Port 25 is the original SMTP port used for server-to-server mail transfer (MTA to MTA delivery). Most consumer ISPs block outbound port 25 connections to prevent spam from compromised home computers. Port 587 is the modern submission port, intended for email clients and applications to submit messages to a mail server using STARTTLS encryption and authenticated credentials -- this is what you should use in application SMTP configuration. Port 465 is the legacy SMTPS port using implicit SSL/TLS from the start of the connection. The current standard is port 587 with STARTTLS. This tool probes both port 25 and port 587 on the primary MX host to assess reachability.
How is the SMTP deliverability score calculated?
The deliverability score is calculated from the five checks, each contributing a weighted point value: MX records present (20 points), SPF record present and strict (20 points for -all or ~all, 8 points for +all or ?all), DMARC record with enforcement (25 points for p=reject, 22 for p=quarantine, 10 for p=none), SMTP port reachability (20 points for port 25 or 587 responding), and not a disposable domain (10 points). The maximum score is 95 points. The four-tier verdict is: Likely Inbox (80-95%), Probably Inbox (65-79%), At Risk (40-64%), and Likely Spam (below 40%). This scoring mirrors the checks performed by major email service providers when deciding whether to inbox or filter incoming messages.
Why would my email go to spam even if all checks pass?

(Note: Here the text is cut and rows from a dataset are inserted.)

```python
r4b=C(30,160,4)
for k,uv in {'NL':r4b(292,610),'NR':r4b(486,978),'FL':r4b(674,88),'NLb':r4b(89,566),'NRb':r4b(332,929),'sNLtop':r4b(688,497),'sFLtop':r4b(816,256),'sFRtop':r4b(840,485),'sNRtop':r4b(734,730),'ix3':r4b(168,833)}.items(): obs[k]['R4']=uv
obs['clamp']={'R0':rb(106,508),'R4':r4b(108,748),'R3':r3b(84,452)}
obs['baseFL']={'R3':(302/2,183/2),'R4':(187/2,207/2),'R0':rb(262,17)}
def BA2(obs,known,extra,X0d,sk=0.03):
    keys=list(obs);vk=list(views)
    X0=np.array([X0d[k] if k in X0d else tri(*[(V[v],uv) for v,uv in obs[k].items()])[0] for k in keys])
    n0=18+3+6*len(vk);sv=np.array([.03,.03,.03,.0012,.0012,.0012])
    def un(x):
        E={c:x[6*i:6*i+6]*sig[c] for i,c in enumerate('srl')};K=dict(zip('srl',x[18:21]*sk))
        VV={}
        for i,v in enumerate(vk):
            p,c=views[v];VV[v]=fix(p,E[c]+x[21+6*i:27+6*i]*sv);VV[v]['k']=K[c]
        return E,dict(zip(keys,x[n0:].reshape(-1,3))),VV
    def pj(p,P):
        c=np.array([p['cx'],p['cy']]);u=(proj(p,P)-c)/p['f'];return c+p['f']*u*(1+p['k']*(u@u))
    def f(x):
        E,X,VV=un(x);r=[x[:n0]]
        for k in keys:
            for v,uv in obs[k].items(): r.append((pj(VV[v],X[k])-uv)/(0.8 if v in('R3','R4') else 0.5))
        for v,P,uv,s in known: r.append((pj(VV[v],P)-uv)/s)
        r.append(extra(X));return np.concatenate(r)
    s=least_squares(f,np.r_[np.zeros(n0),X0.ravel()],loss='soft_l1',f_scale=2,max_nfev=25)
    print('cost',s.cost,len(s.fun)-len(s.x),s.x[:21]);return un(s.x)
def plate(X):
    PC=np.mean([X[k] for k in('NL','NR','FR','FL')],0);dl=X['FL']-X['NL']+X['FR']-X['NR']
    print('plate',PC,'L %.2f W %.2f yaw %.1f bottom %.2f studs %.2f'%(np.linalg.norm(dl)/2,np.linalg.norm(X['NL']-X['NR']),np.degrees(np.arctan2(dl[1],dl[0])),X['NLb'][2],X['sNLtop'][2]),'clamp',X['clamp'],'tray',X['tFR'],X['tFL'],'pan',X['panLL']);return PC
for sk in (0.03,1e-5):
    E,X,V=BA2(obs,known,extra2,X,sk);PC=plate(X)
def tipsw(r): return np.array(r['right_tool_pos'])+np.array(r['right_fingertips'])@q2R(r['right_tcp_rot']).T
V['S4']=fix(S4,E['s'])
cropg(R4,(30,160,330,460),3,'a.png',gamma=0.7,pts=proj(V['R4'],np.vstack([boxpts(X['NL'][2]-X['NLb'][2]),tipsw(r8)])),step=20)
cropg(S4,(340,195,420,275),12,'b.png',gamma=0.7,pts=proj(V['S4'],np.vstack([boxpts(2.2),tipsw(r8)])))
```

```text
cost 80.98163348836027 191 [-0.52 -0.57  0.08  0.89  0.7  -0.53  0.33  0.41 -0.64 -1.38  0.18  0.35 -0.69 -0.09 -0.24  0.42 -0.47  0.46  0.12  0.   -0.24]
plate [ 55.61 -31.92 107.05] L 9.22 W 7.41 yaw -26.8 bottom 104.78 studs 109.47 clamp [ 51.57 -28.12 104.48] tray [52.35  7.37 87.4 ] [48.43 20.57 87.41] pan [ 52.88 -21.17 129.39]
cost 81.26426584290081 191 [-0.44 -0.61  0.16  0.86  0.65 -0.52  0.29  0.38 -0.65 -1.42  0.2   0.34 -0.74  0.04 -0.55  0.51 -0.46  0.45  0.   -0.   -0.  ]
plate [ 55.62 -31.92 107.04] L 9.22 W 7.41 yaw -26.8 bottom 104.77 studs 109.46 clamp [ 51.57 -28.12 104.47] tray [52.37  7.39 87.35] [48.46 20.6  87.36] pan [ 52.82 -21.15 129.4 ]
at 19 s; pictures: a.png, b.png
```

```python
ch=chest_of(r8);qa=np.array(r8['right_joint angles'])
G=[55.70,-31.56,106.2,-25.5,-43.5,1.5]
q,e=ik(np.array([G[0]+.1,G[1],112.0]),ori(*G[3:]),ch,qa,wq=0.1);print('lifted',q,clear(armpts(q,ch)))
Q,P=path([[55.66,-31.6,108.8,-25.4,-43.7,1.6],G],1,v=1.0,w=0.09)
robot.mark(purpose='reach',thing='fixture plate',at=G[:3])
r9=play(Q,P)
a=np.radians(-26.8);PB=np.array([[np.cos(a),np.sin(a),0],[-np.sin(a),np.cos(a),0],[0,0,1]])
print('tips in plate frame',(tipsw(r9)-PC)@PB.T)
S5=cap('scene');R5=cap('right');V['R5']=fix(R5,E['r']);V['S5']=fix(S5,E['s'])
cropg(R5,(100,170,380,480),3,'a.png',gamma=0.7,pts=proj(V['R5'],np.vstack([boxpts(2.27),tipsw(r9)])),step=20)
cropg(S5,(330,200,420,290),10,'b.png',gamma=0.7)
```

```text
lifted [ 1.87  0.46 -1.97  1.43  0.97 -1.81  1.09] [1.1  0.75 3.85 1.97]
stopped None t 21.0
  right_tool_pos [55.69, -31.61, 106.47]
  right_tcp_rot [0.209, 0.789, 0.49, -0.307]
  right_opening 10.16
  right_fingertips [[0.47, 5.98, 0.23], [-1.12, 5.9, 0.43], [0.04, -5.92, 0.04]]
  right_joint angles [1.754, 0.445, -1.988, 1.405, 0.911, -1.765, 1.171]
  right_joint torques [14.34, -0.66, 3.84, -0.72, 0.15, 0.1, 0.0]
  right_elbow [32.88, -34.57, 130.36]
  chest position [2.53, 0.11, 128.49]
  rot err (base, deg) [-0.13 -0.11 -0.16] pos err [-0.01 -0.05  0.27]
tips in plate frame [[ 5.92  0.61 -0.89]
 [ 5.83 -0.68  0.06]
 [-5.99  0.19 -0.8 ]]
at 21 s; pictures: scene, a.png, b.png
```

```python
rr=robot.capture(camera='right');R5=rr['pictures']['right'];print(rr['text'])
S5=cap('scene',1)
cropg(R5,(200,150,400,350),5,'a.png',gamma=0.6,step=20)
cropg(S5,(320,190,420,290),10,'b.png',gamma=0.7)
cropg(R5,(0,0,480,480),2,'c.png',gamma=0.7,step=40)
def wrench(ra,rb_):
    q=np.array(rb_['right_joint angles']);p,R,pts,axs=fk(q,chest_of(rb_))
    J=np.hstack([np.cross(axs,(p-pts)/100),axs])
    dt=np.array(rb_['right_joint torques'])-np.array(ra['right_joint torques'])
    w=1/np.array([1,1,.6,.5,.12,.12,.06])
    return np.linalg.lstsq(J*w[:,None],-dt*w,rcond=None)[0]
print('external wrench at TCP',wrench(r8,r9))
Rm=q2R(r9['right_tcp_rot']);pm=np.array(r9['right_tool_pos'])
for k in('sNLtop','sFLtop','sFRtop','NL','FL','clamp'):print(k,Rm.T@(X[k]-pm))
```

DNS authentication checks (MX, SPF, DMARC) are necessary but not sufficient for inbox placement. Additional factors that influence spam classification include IP reputation (whether your sending IP is on any RBL blacklists), domain reputation (how long your domain has been sending and its historical complaint rate), content analysis (spam trigger words, excessive links, HTML to text ratio, missing unsubscribe links), sending volume and velocity (sudden high volume from a new IP triggers spam filters), engagement metrics (in Gmail and Outlook, historical open and click rates affect future placement), and email infrastructure details (reverse DNS PTR records, DKIM key strength, BIMI records). A clean DNS setup is the foundation; building sender reputation through consistent low-volume sending is the next step.
What is email warm-up and why is it needed before bulk sending?
Email warm-up is the process of gradually increasing sending volume from a new IP address or domain over several weeks to build a positive sender reputation with major inbox providers (Gmail, Outlook, Yahoo). When a new IP sends thousands of emails immediately, spam filters treat this as suspicious behaviour and filter the messages aggressively. The recommended warm-up schedule starts at 50-100 emails per day in week one, doubling every week while maintaining high engagement rates (open rates above 20%, complaint rates below 0.1%). Only send to your most engaged recipients during warm-up. Running this SMTP tester before starting warm-up ensures your DNS authentication is correctly configured.
How do I fix a failing SMTP delivery test?
Each failed check in this tool shows a specific fix instruction. For a missing MX record: add an MX record in your DNS control panel pointing to your mail server hostname with priority 10. For a missing SPF record: add a TXT record at your domain root with value v=spf1 include:yourmailprovider.com -all, replacing the include with your actual mail provider's SPF include string. For a missing DMARC record: add a TXT record at _dmarc.yourdomain.com with value v=DMARC1; p=none; rua=mailto:dmarc@yourdomain.com and upgrade to p=reject after reviewing reports. DNS changes typically propagate within minutes for TTL-aware resolvers but can take up to 48 hours globally. Re-run this tester after making changes to verify each fix.